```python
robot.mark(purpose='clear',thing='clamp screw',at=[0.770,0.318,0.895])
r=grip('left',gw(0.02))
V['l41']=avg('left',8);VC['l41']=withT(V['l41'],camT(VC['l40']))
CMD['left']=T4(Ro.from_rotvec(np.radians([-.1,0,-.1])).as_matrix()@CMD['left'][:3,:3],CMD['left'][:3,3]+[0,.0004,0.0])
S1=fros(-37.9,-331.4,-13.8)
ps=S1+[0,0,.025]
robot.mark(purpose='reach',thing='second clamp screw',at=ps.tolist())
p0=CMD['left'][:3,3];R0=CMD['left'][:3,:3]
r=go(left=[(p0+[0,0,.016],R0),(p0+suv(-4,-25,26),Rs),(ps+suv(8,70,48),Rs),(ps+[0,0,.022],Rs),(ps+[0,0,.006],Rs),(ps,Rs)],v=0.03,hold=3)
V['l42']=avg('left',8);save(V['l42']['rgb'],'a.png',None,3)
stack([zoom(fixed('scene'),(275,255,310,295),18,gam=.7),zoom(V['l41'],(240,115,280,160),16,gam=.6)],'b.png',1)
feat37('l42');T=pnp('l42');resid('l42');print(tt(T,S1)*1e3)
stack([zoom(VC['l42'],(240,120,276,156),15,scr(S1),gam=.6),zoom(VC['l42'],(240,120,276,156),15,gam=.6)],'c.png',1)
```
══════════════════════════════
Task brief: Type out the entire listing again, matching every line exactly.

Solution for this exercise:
```python
robot.mark(purpose='clear',thing='clamp screw',at=[0.770,0.318,0.895])
r=grip('left',gw(0.02))
V['l41']=avg('left',8);VC['l41']=withT(V['l41'],camT(VC['l40']))
CMD['left']=T4(Ro.from_rotvec(np.radians([-.1,0,-.1])).as_matrix()@CMD['left'][:3,:3],CMD['left'][:3,3]+[0,.0004,0.0])
S1=fros(-37.9,-331.4,-13.8)
ps=S1+[0,0,.025]
robot.mark(purpose='reach',thing='second clamp screw',at=ps.tolist())
p0=CMD['left'][:3,3];R0=CMD['left'][:3,:3]
r=go(left=[(p0+[0,0,.016],R0),(p0+suv(-4,-25,26),Rs),(ps+suv(8,70,48),Rs),(ps+[0,0,.022],Rs),(ps+[0,0,.006],Rs),(ps,Rs)],v=0.03,hold=3)
V['l42']=avg('left',8);save(V['l42']['rgb'],'a.png',None,3)
stack([zoom(fixed('scene'),(275,255,310,295),18,gam=.7),zoom(V['l41'],(240,115,280,160),16,gam=.6)],'b.png',1)
feat37('l42');T=pnp('l42');resid('l42');print(tt(T,S1)*1e3)
stack([zoom(VC['l42'],(240,120,276,156),15,scr(S1),gam=.6),zoom(VC['l42'],(240,120,276,156),15,gam=.6)],'c.png',1)
```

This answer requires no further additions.